Jerusalem is only an hours drive from Tel Aviv. And driving into the city, one immediately thinks one is in a different country. While in Tel Aviv, people were walking around like in any Western country, here the contrast is stark and visible on each street corner, on each bus stop. Ultra orthodox jews everywhere. The men recongnizable by their black outfits, two long temple locks, Kippa or other head coverings, knotted strings hanging from their trousers and the women in very demure attire. Always wearing a black, long skirt, head scarf or often a wig, no bare skin. It seems to be true what the Israelis say: Party in Tel Aviv, Pray in Jerusalem and work in Haifa.

We parked our car close to the Damascus gate, one of the most beautiful gates leading into the city and only a few minutes walk to our hotel. Ordinary folks have to walk into the old town, as the streets are very narrow and through many only little motorbikes can pass. Walking through Damascus Gate felt like walking back centuries. At 3 PM the narrow street was bustling with pedestrians, little market stalls right and left, offering their wares, and oriental smells wafting throughout. It“s the middle of Muslim quarter and you can feel the energizing atmosphere of people milling about shopping.

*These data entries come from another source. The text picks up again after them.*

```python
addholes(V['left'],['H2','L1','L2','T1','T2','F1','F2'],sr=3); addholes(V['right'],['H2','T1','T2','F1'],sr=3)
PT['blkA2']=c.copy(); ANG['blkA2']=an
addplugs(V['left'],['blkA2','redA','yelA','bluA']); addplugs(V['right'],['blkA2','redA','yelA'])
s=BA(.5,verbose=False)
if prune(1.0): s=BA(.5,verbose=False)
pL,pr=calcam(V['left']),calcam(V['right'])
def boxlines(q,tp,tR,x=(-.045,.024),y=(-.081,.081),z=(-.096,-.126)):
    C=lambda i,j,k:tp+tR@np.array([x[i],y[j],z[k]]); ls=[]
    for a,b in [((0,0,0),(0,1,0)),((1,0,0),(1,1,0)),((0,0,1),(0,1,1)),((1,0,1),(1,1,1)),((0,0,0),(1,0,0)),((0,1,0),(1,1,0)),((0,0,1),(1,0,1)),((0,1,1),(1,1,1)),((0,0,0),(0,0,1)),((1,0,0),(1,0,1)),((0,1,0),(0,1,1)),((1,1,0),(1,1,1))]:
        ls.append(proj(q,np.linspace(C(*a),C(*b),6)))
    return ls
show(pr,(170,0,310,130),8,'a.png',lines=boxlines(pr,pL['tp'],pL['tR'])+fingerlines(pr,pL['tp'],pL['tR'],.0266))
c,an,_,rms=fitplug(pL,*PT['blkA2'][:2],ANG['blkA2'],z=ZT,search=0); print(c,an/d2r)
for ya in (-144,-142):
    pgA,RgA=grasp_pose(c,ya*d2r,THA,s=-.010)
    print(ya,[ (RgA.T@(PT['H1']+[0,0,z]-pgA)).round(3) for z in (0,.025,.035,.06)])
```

We were lucky to get rooms in the Austrian Hospice, a jewel of a large historic building, beautifully kept in excellent shape and supported by an army of Christian volunteers who are here for a few months in exchange for a memorable and humbling exprience living in such memorable surroundings. The Austrian Hospice is a catholic pilgrim guest house run by the archdiocese of Vienna … and many volunteers. It is weird to get served Meindl Coffee, see Schnitzel on the menu and being served a Linzer Torte as dessert. The rooms are large and basic, what was good for the Kaiser Franz Josef I was certainly good enough for us. Plenty of European nobles stayed here when visiting the holy land.

More pictures here.
After checking in and looking at a very nice sunset to come, we decided to head out immediately to a high point from where we could have a good view of the old town and the dome of the rock bathed in golden light. Chris was here several times so he knew that the tower of the redeemer church was the best spot for great sunset views. Seems still a secret, as we were the only ones climbing up hundreds of narrow steps until the top platform. But it was well worth it. The views from atop were stunning. The dome of the rock glinting golden in the distance, the Mount of Olives serving as a perfect backdrop. We“ll get back to the dome in tomorrows post.

It is hard to top that sunset view. But equally memorable was our visit if the church of the holy sepulchre. What a strange constellation. Four different christian fractions share the same grounds and churches in very complex ways. First the Etiopian Christians, we went through the back door of the little Ethiopian church.

The Ethiopians were originally not part of the main movement but still wanted to partake. They therefore settled on the roof of the main church with two little chapels like an add on to the main church. The three parties controlling the church now are the Franciscans representing the roman catholic strain, the Armenian apostolic church, and the greek orthodox church. Each of the confessions has areas and times for prayer in the main church and when one confession leaves, the other has many ritiuals to „purge“ the air before their disciples arrive for prayer. When we were there the Franciscans were in charge.

The church itself is surprisingly vast inside with many side rooms and chapels dedicated to various Saints. Here is where Jesus is said to be crucified, taken off the cross to be prepared for burial and also where he was buried and resurrected again.


One could clearly see how deeply emotional many of the visitors were to be here in person at the very place where they had read and heard so much about during their lives.
We spend quite a long time wandering through the different rooms and parts of the church, before making our way outside and down to the westen wall. It is amazing to pass from one religion to another in a mere few hundred meters. Black robed jews – men and women – flooded to the western wall, down by the temple mountain. A sea of black with the occasional colorful tourist bobbing their head out of the masses, It was prayer time and the western wall was packed several rows deep with people. Men on the larger left part and women on the smaller right side of the wall. With my blond hair and trousers I felt a bit out of place, but I did not feel uncomfortable.

Then at 5 PM the Muezzin started calling and all three big religions felt condensed into one city with so much history, living side by side sometimes peacefully, sometimes not. And that“s how it was for hundreds of years and probably will be for the next hundred years.
Tired from all the up and down walking across town, we decided to have dinner at the Austrian Hospice and settle into bed early. What a memorable first day!